I have seen three other Gluck operas and they all end with a Deus ex Machina. This must be the Ancient Greek version of winning the lottery. Just as you think that your life is a disaster, a god descends, sorts out all your problems and everyone lives happily ever after. We do not often see Euripides' dramas on stage these days and I, for one, find his plots, when transposed to the operatic stage, rather hard to swallow. Maybe this is just my problem. I love opera but it is not until the 20th century that something like humanist opera starts to appear. Prior to that most operatic characters behave as though their every action is being watched over or controlled by God or alternatively, the Gods.

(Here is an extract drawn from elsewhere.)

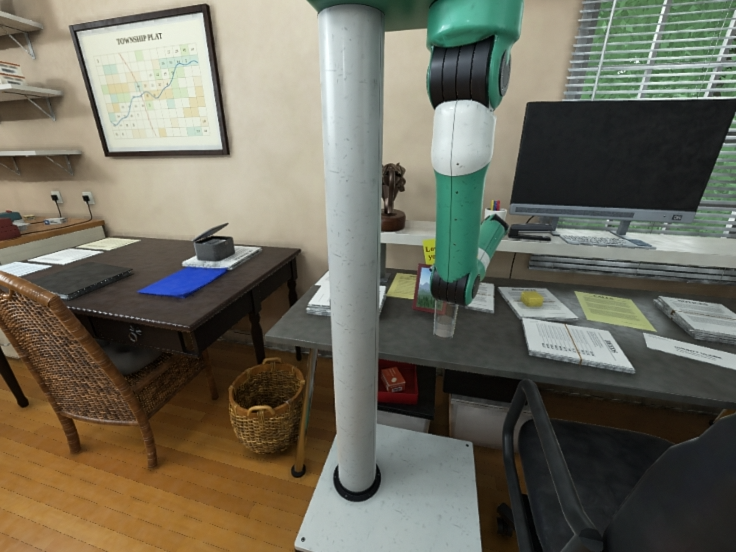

The ingenious set splits the stage in two. Three quarters of the stage is the Temple of Diana in a riot of red and orange. The other quarter is an inner chamber in subdued blue light. Characters move freely from one part to the other, thus avoiding unnecessary scene changes. This opera is a sequel to Gluck's Iphigénie en Aulide. This production starts with a sort of Previously on Iphigénie
We see a dumbshow of the ending of the earlier opera with Agamemnon killing his daughter watched by his wife Clytemnestra. Iphigénie is now a priestess on Tauride and it is her job to sacrifice any strangers. Her brother Oreste and his friend Pylade are shipwrecked and Iphiénie spends the rest of the opera trying to avoid sacrificing them before Diana comes to her rescue.
There are two good tenor roles for Plácido Domingo and Paul Groves as the shipwrecked friends. I enjoyed Domingo's Le Calme Rentre Mon Coeur which is sung softly with a frenzied orchestral line. Susan Graham is Iphigénie and I particularly enjoyed her aria O Malheureuse Iphigénie. The orchestra sparkles under Conductor Patrick Summers in an opera where the orchestral accompaniment is often more interesting than the vocal line. The opera comes in at under two hours but it seems much longer than that.